Current usage largely reflects take-up confined to this business traveler segment, with Virgin America reporting that “20 to 25 percent of its passengers use it on the San Francisco-Boston route, heavily used by business travelers” with an across the board “average of 12 to 15 percent”. That’s slightly better than our experience of 15%-20% take rates (20-25 users) on cross country daytime flights between San Francisco and Washington DC with only a handful of users on short West Coast flights, and its not clear if Virgin America is including night flights in its overall estimate. Although WiFiNetNews suggests “that’s not a bad ROI”, even if 25% of the revenue goes to covering the installation costs it will still take at least a couple of years before these have been covered, and Virgin has by far the best selection of routes (about 50% of flying hours cross country) and airplanes (all with at-seat power) and this ignores the fuel cost of flying the equipment around.

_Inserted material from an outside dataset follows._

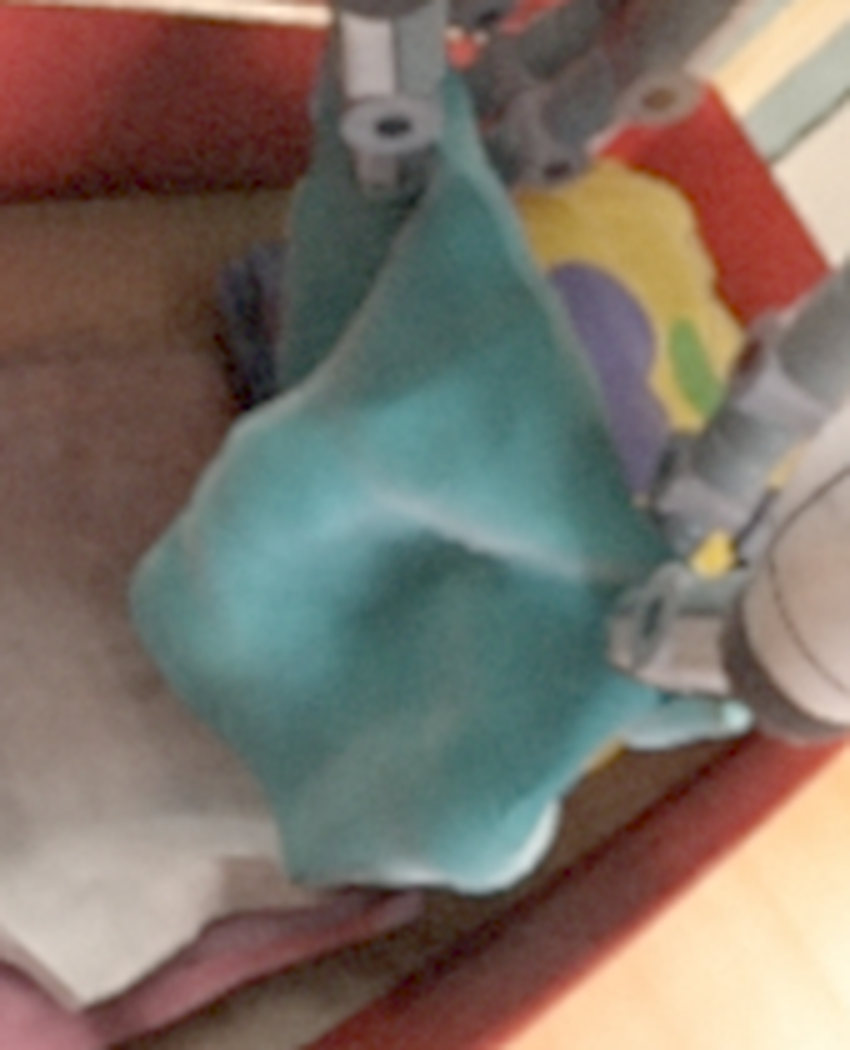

For Delta, it remains far more doubtful whether a fleet-wide installation makes economic sense (although it appears the risk is likely to be borne by Aircell rather than Delta) given the prevalence of short flights in most network carriers’ schedules. Indeed, Aircell is now experimenting with lower prices on these short flights ($5.95 on one recent flight we took from San Diego to San Francisco) in an attempt to stimulate demand. As a result, as the NY Times highlights, incremental revenues from Internet-enabled smartphones may be important to closing the Aircell business plan. However, we remain skeptical as to whether it will be possible to attract substantial usage from the average consumer, unless through consumption of video entertainment, which would likely overload the Aircell network, and its far from clear what is the compelling reason to consume sports or movies, which are already available from the entertainment system built into Virgin America’s planes.
Even if it proves difficult to generate a return on its original investment, Aircell is likely to dominate in-flight communications in North America, simply because its capex is a sunk cost and it is going to be installed on 1000+ commercial aircraft in the next 18 months. We hold out far less hope for VSAT-based services such as Row44, which believe will struggle to gain critical mass and justify their rather more expensive terminal installations. The most interesting airline to focus on will be Southwest, which is currently trialling the Row44 solution. Will it decide to proceed with fleetwide installation of in-flight WiFi, and if so will it decide to switch to the much lower cost AirCell solution?